Search the Site

How Drunk Is Too Drunk to Drive?

Our podcast “The Suicide Paradox” featured sociologist David Phillips, who spoke about his research on copycat suicides (a phenomenon he calls “the Werther Effect”). More recently, Philips has been studying drunk driving. Particularly, he’s been looking at drivers who are merely “buzzed” — with 0.01 percent blood alcohol concentrations (BACs) — and has found that the severity of life-threatening motor vehicle accidents increases significantly at BACs far lower than the current U.S. limit of 0.08 percent. In an email, Philips describes his latest research on buzzed drivers:

My current research, just published in Injury Prevention, shows that even minimally buzzed drivers (with BAC=0.01%) are 46% more likely to be blamed for an accident than are the sober drivers they collide with. This indicates that there is no safe level of alcohol for drivers: any amount of alcohol markedly increases the risk to drivers and their passengers. We reached this conclusion after examining an official, U.S. dataset of more than 570,000 car crashes. The findings have implications for drivers, passengers, police, judges, lawyers, insurance companies, advocacy organizations (like MADD) and regulatory agencies.

The paper, “Official blame for drivers with very low blood alcohol content: there is no safe combination of drinking and driving” (abstract; PDF), is co-authored with Ana Luiza Sousa and Rebecca Moshfegh.

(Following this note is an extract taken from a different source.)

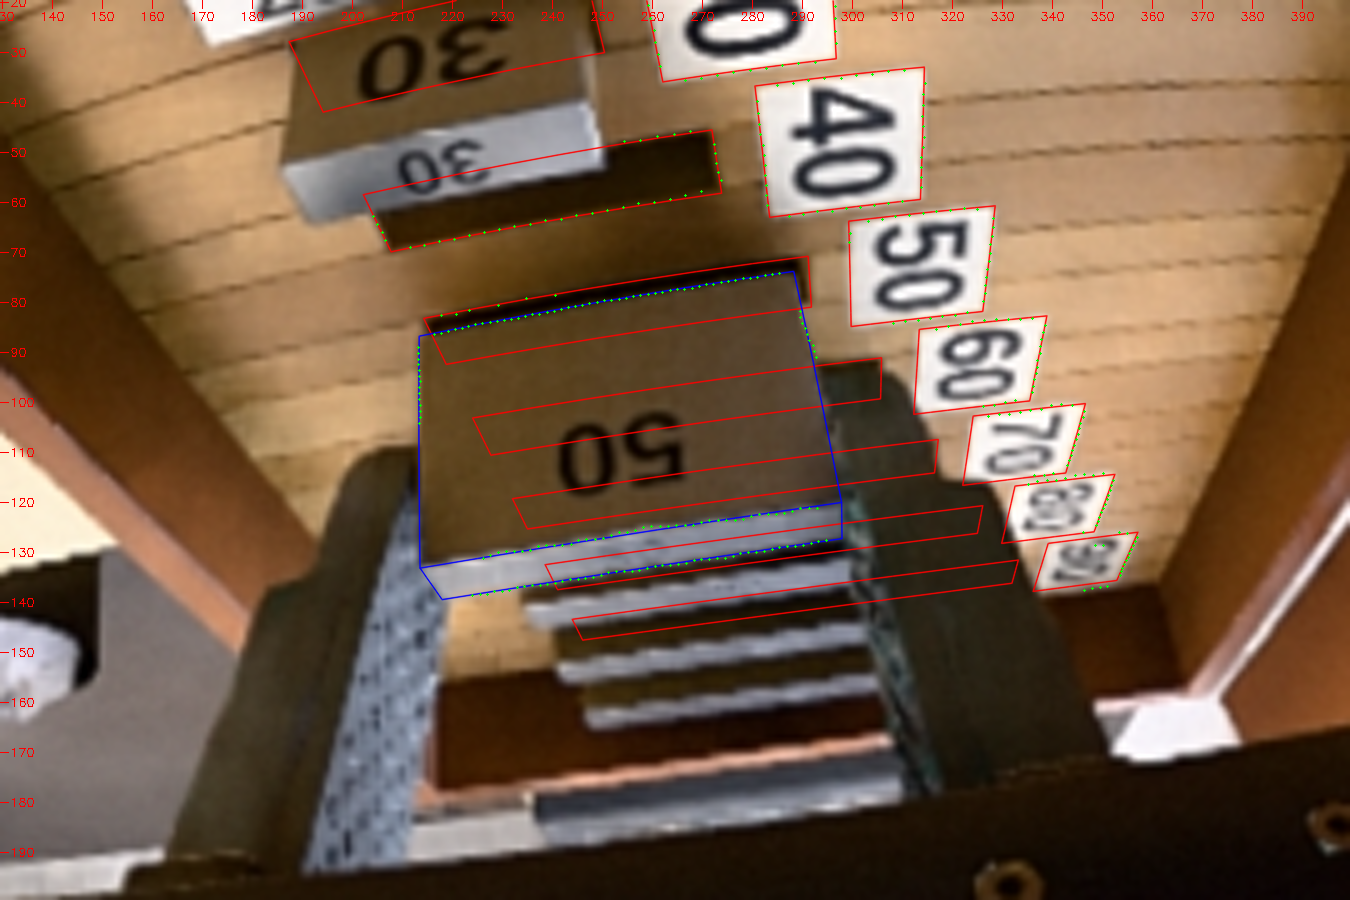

The researchers used an official nationwide U.S. database (Fatality Analysis Reporting System) for the years 1994–2011. They found that there’s “no sudden transition from blameless to blamed drivers at BAC=0.08% (the U.S. legal limit). Instead, sole official blame increases smoothly and strongly with BAC (r=0.98 (0.96–0.99) for male drivers, p<0.000001; r=0.99 (0.97–0.99) for female drivers, p<0.000001). This near-linear SOB-to-BAC relationship begins at BAC=0.01% and ends around BAC=0.24%.”